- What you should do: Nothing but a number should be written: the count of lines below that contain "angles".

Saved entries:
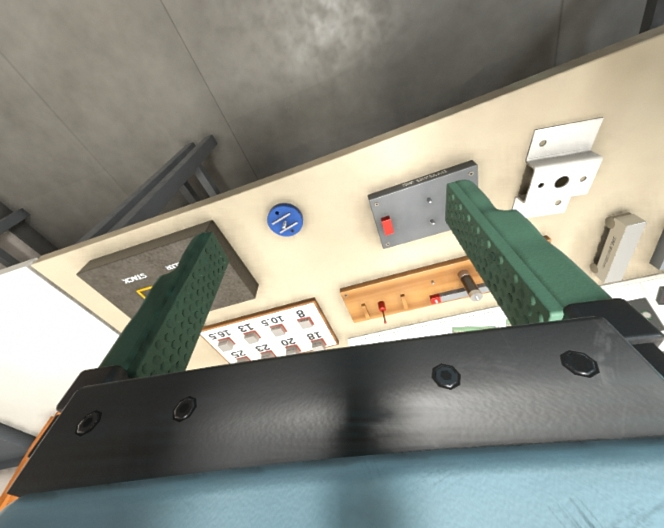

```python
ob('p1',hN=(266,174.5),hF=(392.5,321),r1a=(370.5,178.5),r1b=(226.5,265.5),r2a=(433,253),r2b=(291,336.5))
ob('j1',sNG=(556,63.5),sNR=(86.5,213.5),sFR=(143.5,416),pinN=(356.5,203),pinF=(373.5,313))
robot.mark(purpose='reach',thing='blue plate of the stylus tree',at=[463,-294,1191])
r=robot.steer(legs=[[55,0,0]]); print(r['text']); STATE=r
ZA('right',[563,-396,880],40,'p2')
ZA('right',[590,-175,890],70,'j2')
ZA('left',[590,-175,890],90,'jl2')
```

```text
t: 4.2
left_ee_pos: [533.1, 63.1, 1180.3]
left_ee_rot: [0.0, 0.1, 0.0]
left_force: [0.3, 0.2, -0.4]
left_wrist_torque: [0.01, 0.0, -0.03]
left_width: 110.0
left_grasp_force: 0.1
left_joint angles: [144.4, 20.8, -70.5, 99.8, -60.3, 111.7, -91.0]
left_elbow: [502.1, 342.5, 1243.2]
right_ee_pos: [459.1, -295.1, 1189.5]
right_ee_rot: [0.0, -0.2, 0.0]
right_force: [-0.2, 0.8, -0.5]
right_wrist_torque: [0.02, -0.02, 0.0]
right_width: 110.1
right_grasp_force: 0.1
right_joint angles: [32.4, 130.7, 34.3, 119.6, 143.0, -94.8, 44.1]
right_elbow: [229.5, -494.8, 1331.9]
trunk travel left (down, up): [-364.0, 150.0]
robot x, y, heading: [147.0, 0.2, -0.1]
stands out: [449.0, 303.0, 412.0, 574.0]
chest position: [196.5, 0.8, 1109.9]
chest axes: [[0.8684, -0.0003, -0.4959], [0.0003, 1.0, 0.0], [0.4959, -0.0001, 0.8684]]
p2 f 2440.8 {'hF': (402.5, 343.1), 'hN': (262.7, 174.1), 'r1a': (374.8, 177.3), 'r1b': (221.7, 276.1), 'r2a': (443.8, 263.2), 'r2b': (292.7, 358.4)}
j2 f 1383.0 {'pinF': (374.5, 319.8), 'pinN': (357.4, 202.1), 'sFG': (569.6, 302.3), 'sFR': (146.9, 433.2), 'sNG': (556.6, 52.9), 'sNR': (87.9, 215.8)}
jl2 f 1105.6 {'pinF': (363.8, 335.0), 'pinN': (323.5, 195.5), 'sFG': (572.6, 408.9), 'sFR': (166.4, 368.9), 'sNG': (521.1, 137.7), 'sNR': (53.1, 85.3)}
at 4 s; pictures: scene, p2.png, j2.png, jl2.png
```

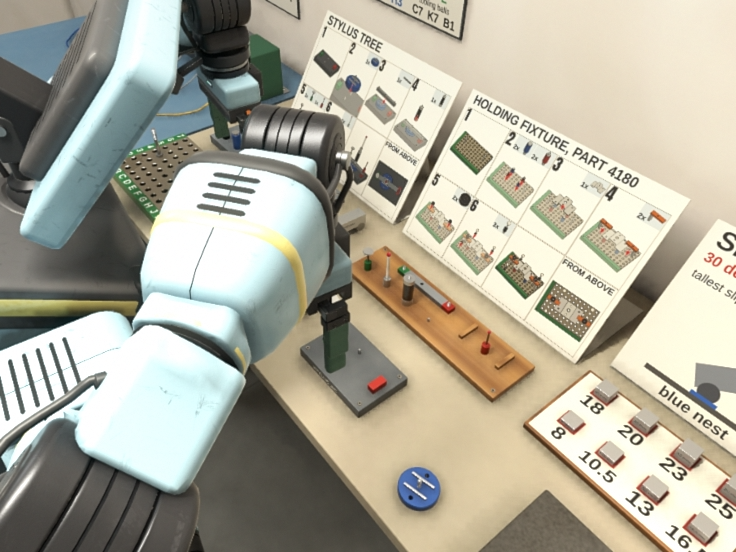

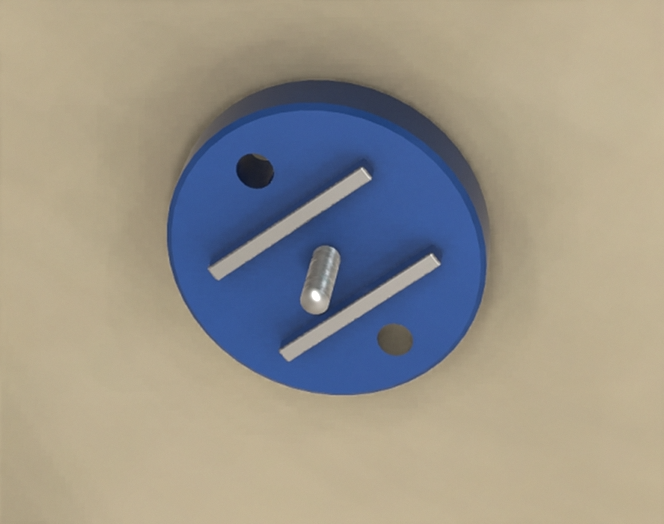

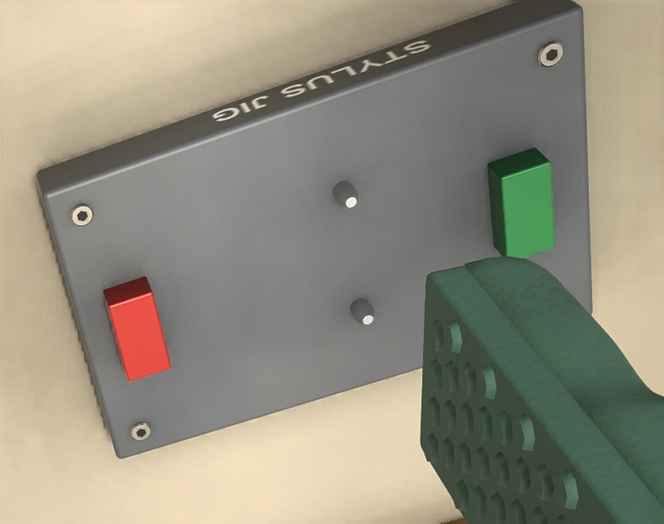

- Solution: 2